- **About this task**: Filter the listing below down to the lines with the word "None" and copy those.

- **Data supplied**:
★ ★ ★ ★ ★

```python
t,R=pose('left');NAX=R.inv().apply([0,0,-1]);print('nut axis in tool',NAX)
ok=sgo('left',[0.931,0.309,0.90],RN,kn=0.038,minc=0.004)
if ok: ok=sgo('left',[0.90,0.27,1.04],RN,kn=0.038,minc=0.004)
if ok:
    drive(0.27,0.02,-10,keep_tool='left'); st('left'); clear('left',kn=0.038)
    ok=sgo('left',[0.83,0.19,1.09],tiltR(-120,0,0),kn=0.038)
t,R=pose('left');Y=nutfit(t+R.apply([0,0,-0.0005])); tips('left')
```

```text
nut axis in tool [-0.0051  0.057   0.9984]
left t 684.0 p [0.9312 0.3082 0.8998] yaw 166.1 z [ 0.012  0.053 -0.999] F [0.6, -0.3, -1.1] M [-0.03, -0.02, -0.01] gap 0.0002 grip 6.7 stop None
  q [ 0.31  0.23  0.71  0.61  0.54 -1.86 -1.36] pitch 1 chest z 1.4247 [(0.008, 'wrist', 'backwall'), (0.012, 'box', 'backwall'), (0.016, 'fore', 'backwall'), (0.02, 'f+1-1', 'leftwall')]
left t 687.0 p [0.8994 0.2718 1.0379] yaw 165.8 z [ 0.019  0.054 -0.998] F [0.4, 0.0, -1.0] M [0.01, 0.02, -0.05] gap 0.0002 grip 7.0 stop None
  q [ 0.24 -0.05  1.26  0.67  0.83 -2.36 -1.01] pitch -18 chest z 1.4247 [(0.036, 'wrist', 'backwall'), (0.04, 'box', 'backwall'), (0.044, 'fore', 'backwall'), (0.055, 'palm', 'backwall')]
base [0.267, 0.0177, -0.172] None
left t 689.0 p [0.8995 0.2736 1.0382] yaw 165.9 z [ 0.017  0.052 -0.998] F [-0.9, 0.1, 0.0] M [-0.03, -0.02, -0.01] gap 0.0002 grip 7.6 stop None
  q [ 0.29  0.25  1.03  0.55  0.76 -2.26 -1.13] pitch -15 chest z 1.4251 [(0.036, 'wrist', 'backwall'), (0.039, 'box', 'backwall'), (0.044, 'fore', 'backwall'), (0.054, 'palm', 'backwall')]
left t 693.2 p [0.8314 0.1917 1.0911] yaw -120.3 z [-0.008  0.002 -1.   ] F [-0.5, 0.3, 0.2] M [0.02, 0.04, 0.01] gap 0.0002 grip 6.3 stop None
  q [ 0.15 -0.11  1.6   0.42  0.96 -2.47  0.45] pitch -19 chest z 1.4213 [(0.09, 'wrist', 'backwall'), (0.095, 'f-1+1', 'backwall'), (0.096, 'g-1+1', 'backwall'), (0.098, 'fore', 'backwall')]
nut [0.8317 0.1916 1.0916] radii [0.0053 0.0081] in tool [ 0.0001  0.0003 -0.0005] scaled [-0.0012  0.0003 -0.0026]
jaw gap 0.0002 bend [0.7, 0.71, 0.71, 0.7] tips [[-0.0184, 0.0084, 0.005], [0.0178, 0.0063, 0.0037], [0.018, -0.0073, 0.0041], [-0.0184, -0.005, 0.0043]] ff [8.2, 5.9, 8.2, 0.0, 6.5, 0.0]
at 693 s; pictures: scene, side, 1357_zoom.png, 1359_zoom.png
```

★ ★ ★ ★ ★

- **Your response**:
left t 684.0 p [0.9312 0.3082 0.8998] yaw 166.1 z [ 0.012  0.053 -0.999] F [0.6, -0.3, -1.1] M [-0.03, -0.02, -0.01] gap 0.0002 grip 6.7 stop None
left t 687.0 p [0.8994 0.2718 1.0379] yaw 165.8 z [ 0.019  0.054 -0.998] F [0.4, 0.0, -1.0] M [0.01, 0.02, -0.05] gap 0.0002 grip 7.0 stop None
base [0.267, 0.0177, -0.172] None
left t 689.0 p [0.8995 0.2736 1.0382] yaw 165.9 z [ 0.017  0.052 -0.998] F [-0.9, 0.1, 0.0] M [-0.03, -0.02, -0.01] gap 0.0002 grip 7.6 stop None
left t 693.2 p [0.8314 0.1917 1.0911] yaw -120.3 z [-0.008  0.002 -1.   ] F [-0.5, 0.3, 0.2] M [0.02, 0.04, 0.01] gap 0.0002 grip 6.3 stop None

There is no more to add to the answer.